ITEM 15 CONTROLS AND PROCEDURES
Evaluation of Disclosure Controls and Procedures
We maintain disclosure controls and procedures designed to provide reasonable assurance that information required to be disclosed in reports
filed under the Exchange Act is recorded, processed, summarized and reported within the specified time periods and accumulated and communicated to our management, including our chief executive officer
and chief financial officer, as appropriate, to allow timely decisions regarding required disclosure.
Our
management, under the supervision and with the participation of our principal executive officer and our principal financial officer, evaluated the effectiveness of our disclosure
controls and procedures, as defined in Rules 13a-15(e) or 15d-15(e) promulgated under the Exchange Act, at March 31, 2018. Based on that evaluation, our principal executive
officer and principal financial officer have concluded that our disclosure controls and procedures are effective in ensuring that information required to be disclosed in the reports that we file or
submit under the Exchange Act is recorded, processed, summarized and reported, within the time periods specified in the SEC's rules and forms, and that information required to be disclosed in the
reports that we file or submit under the Exchange Act is accumulated and communicated to our management, including our chief executive officer and chief financial officer, to allow timely decisions
regarding required disclosure.
Management's Annual Report on Internal Control over Financial Reporting
Our management is responsible for establishing and maintaining adequate internal control over financial reporting as defined in
Rules 13a-15(f) and 15d-15(f) under the Exchange Act.
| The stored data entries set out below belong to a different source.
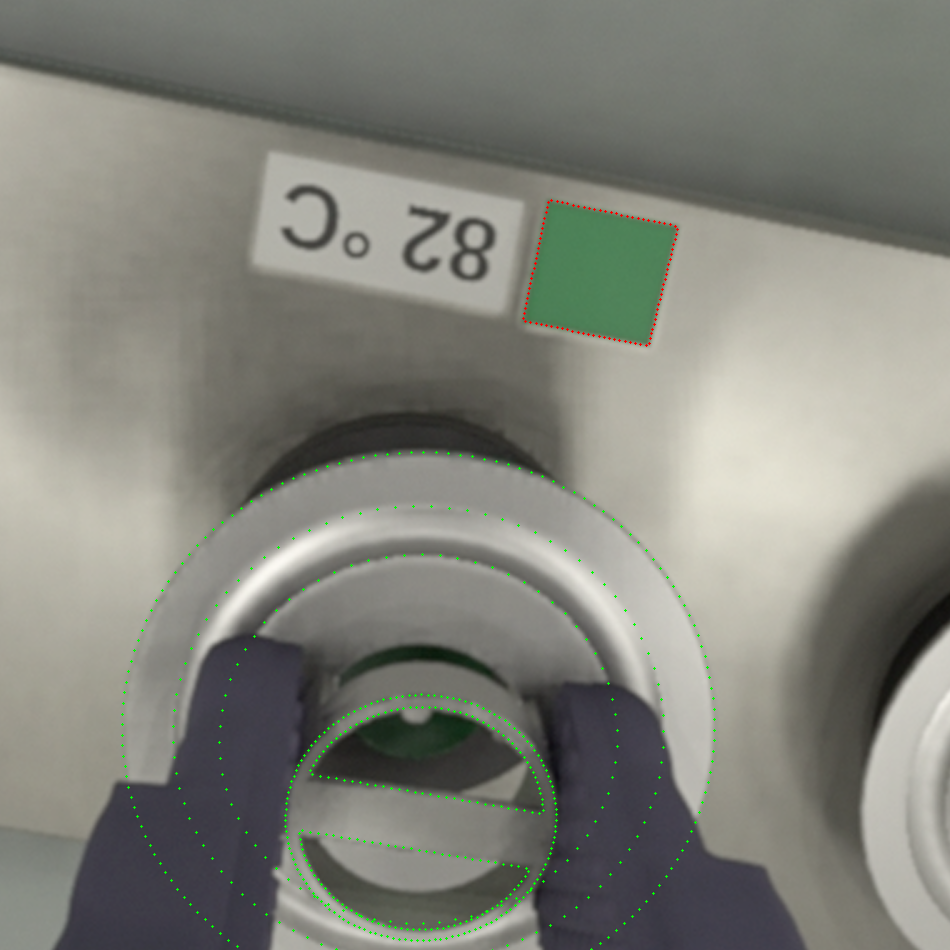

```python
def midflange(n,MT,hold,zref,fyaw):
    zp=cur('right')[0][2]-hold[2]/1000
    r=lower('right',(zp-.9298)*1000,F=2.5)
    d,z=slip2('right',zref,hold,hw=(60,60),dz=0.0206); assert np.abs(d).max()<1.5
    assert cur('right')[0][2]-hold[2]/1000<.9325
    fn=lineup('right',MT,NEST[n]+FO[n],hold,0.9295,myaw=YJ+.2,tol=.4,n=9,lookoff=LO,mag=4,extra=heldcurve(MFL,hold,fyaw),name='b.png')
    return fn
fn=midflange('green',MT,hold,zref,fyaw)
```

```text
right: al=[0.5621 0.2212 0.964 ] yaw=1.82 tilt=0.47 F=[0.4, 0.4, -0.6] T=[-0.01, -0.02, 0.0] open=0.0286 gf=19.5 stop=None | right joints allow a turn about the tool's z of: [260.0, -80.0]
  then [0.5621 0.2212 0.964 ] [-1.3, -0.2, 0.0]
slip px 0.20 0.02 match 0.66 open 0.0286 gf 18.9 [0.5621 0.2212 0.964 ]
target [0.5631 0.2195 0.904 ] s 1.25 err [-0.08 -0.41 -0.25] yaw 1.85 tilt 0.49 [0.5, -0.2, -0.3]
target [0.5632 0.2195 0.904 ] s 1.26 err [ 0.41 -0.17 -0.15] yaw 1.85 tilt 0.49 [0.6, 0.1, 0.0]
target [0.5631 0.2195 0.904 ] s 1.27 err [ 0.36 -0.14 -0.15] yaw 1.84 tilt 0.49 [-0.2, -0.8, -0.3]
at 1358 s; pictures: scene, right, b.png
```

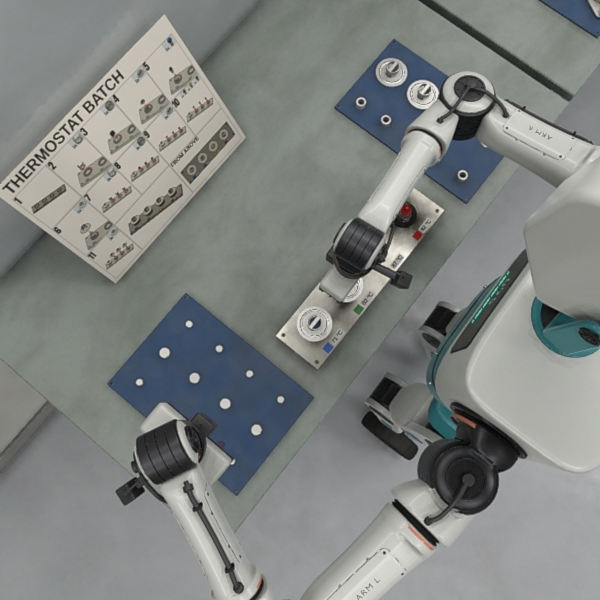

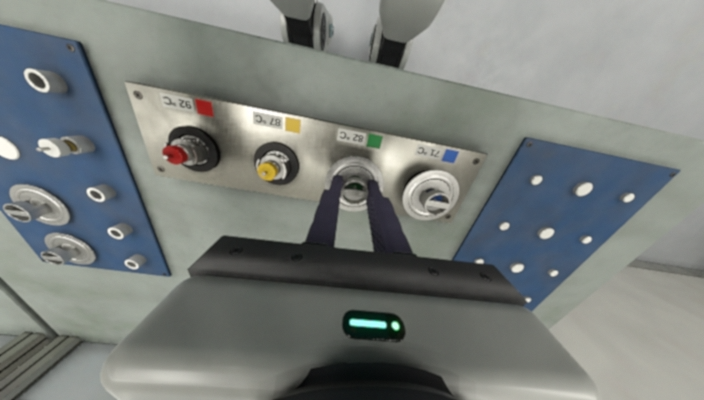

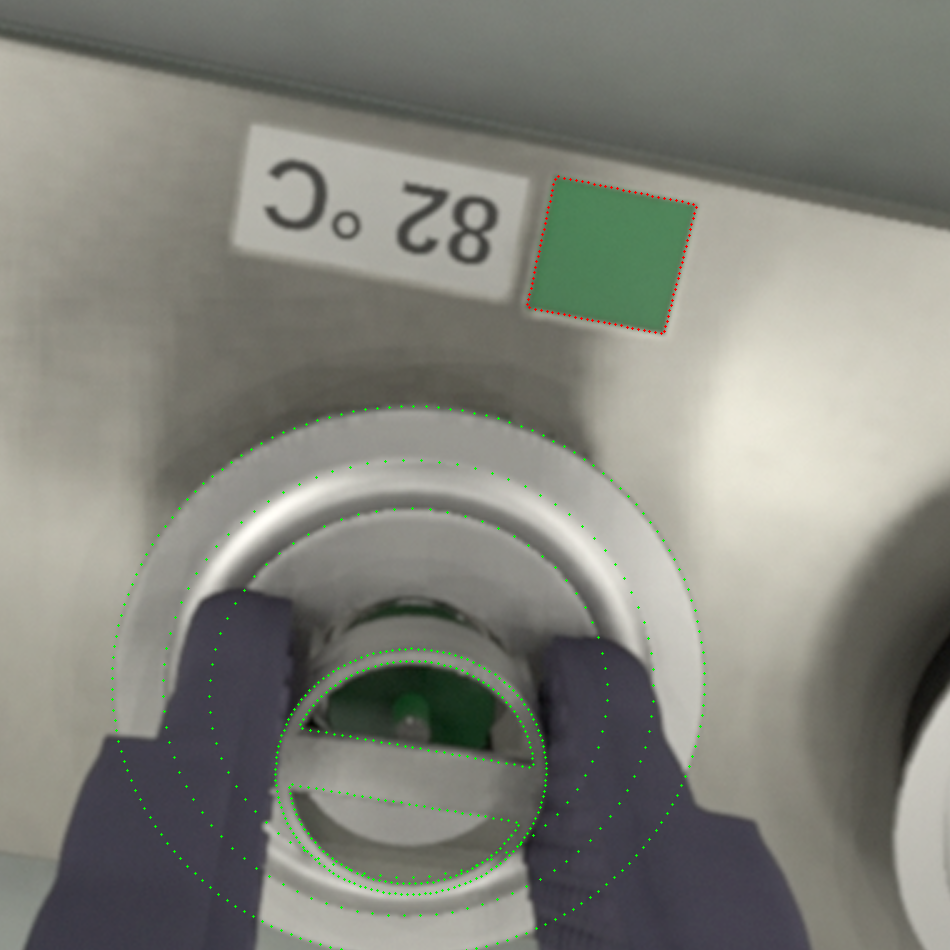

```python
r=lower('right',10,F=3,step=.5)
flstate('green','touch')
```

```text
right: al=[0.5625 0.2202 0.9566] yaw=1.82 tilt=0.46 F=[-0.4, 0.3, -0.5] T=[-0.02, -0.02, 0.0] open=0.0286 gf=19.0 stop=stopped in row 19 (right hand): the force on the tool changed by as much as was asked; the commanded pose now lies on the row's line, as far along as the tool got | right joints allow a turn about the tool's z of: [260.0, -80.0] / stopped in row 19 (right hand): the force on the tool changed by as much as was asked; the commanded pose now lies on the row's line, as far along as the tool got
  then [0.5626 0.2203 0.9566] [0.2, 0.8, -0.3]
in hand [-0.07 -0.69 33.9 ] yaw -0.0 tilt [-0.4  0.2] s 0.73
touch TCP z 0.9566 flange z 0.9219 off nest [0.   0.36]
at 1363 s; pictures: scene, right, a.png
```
As required by Rule 13a-15(c) of the Exchange Act, our management conducted an evaluation of our company's internal control
over financial reporting as of March 31, 2018 based on the framework in Internal Control Integrated Framework (2013) issued by the Committee of
Sponsoring Organizations of the Treadway Commission. Based on this evaluation, our management concluded that our internal control over financial reporting was effective as of
March 31, 2018.
Because
of its inherent limitations, internal control over financial reporting may not prevent or detect misstatements. Also, projections of any evaluation of effectiveness of our
internal control over financial reporting to future periods are subject to the risks that controls may become inadequate because of changes in conditions, or that the degree of compliance with the
policies or procedures may deteriorate.
Our
independent registered public accounting firm, PricewaterhouseCoopers, has audited the effectiveness of our internal control over financial reporting as of March 31, 2018, as
stated in its report, which appears on page F-2 of this annual report.
Changes in Internal Control over Financial Reporting
There were no changes in our internal controls over financial reporting that occurred during the period covered by this annual report on
Form 20-F that have materially affected, or are reasonably likely to materially affect, our internal control over financial reporting.